Beklerken kaybetmek sadâkati.

Beklemenin verdiği gücü sabırsızlığın yok ettiği umut ile ödedim ben. Evet çok doğru.. Bugün halen bekliyor olsaydım seni halen bir umut bir yerlerde bana gülümsüyor olabilirdi. Senin gelmeyişin umudun elvedasını kolay kıldı sanırım. İnsanın tutunduğu tek dalın kırılması demek, ölmek değildir de nedir? Evet çok doğru ben öldüm. Öldüm çünkü umut adına ne bir filiz nede bir tohum var düş toprağımda.
O kadar kurak kaldı ki düş tarlam, yağmur yağsa sevince kapılacak tek bir çiçeği, tek bir tohumu bile barındırmıyor. Lakin ah vah edip hayıflanacak, isyan edecek, kızacak yüzüm dahi yok. Bu daha da zorlaştırıyor her şeyi. Zira insanlar seçimler yapmak zorunda, ben yanlış seçimi yaptım.
Yanlış sen’den doğru umutlar bekledim. Yanlış sen’i ben sandım açıkcası. Yanlış sen’e açtım çölümü. En özel şeyimdir çöl benim için bilirsin. bileceksin pardon bilecektin.. Lakin artık lüzum kalmadı. Çoktan yok oldu, tükendi ıssızlaştı malum çöl sensiz.
Evet, sadakat diyordum, en çok güvendiğim özelliğim yanlış insanların uğrunda harcandı gitti, tükendi. Hani demiştim ya daha önce tam 2 yıl önce burada şöyle bişey:
”
Yani ayırırsan iki parçaya zamanı, benim için saat veya dakikalar yok. Hatta ne bileyim günler aylar haftalar yıllar falan da yok. Senden öncesi ve senden sonrası var sadece o kadar.

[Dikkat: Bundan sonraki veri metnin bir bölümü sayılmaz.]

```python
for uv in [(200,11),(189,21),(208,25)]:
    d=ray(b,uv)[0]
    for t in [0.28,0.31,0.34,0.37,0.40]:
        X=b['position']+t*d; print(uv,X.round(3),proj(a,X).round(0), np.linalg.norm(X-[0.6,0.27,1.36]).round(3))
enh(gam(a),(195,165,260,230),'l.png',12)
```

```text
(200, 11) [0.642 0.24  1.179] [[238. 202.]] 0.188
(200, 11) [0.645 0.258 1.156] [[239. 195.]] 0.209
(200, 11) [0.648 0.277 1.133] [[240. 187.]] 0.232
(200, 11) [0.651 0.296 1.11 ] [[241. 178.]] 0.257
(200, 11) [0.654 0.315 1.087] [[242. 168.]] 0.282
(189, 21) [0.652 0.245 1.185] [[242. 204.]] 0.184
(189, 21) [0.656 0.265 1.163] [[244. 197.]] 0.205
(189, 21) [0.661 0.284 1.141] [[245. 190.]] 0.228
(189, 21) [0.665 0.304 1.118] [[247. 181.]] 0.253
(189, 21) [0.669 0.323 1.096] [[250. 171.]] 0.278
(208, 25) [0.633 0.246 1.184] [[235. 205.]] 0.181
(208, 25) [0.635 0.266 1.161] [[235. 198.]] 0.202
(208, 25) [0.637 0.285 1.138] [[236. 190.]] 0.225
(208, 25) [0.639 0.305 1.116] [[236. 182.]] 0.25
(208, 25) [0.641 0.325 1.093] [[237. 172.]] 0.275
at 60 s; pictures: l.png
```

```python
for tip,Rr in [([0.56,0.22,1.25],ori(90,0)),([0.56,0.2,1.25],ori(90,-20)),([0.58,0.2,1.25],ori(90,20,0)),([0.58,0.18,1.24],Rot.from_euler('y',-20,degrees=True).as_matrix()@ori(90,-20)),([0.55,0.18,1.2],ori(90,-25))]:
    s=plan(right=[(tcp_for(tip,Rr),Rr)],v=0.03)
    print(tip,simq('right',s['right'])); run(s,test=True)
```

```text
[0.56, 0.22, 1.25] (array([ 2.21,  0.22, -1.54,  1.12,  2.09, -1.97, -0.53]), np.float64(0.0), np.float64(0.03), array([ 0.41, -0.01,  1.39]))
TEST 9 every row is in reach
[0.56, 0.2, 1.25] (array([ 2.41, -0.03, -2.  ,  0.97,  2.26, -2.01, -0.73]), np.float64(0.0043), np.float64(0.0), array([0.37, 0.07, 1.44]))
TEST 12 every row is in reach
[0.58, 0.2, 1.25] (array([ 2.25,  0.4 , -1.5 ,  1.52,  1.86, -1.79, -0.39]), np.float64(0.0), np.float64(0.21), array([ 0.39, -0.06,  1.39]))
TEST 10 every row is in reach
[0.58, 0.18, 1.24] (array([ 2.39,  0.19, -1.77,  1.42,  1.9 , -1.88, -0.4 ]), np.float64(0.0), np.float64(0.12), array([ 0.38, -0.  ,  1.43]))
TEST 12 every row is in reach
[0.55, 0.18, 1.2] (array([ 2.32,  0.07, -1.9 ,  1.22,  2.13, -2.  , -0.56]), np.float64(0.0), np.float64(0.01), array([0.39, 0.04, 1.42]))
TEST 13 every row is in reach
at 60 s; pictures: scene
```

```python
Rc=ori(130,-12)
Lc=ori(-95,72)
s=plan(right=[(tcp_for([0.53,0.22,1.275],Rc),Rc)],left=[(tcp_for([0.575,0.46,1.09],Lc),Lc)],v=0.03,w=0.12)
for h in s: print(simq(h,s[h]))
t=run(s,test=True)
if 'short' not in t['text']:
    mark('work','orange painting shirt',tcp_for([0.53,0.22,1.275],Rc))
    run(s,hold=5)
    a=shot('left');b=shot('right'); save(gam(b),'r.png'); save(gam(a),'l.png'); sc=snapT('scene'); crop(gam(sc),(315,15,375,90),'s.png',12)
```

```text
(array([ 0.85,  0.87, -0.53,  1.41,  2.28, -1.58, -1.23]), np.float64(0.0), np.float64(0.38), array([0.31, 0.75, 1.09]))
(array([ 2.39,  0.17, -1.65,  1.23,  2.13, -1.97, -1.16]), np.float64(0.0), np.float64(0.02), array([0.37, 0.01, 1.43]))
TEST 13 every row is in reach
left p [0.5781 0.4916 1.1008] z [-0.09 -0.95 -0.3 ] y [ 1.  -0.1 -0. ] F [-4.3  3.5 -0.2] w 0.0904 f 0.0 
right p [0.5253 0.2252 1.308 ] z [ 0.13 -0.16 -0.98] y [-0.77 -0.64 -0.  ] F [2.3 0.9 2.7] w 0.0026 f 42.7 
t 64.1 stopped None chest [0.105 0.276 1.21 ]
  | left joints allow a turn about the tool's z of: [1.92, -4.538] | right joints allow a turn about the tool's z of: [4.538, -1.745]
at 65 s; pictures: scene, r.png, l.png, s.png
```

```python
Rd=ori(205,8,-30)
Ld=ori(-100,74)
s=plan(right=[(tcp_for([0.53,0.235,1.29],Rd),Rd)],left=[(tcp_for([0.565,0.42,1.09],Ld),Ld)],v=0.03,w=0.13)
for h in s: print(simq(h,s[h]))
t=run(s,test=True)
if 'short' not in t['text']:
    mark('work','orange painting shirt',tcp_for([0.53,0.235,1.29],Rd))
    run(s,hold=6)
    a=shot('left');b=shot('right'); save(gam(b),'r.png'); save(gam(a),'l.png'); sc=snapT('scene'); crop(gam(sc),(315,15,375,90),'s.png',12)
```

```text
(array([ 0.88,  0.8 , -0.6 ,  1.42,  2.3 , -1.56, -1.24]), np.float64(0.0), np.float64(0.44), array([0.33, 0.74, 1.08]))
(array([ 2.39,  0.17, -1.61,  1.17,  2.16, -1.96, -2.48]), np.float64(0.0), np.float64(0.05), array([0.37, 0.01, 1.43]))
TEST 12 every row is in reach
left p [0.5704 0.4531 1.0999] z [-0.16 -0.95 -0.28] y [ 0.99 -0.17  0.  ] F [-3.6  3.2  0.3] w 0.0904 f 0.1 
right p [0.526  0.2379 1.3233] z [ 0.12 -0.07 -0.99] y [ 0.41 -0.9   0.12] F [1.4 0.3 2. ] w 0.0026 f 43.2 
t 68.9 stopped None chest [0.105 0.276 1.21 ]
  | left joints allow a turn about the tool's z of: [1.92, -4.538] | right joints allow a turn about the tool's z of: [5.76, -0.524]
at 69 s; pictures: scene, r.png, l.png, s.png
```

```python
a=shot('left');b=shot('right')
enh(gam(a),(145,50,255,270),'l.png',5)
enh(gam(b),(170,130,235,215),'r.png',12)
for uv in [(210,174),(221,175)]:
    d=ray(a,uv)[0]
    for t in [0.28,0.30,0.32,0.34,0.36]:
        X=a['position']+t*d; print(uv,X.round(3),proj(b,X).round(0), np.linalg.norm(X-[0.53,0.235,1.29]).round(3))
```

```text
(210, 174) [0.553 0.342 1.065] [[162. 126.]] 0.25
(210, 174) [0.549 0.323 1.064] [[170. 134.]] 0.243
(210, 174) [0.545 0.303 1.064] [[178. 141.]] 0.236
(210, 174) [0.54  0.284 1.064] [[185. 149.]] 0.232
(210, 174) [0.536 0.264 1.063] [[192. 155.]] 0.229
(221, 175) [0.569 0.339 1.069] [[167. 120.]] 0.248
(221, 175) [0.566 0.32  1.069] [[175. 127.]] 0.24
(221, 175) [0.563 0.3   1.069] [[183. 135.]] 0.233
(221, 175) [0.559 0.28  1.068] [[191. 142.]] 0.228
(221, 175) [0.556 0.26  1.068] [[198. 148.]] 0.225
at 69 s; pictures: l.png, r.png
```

Senden öncesi şuan, senden sonrası da sana bu yazıyı okuttuğum günden itibaren başlayacak.
”
Ahh tükenmiş umudum, çözümlenemeyen gücüm, mavi düşlerimin rengi üzgünüm. Çok üzgünüm yanlış sen’e okuttum ömürlük düşlerimin çağlayan varlığını. Yok ettim bilerek, yanlışlarımla, sabırsızlığımla. İşte bunu farkettiğim günden itibaren ölen umutlarımı gelecek olan ecelle taçlandırmaya karar verdim.
Zaten ölmüş biri bir kez daha nasıl ölecek derlerdi insanlar. Meğerse Ölün bir insanın tacı sonraki ölümlerle beliriyormuş kafasında, anladım.
Ellerimle yok ettim gelecekteki “biz”in sarsılmaz, ter temiz düşlerini.
Affet..
Ya gelsin asıl ölüm, taçlandırsın bu bariz ihaneti.
Ya da sen gel, bağışla.. Kopsun umutların kıyameti.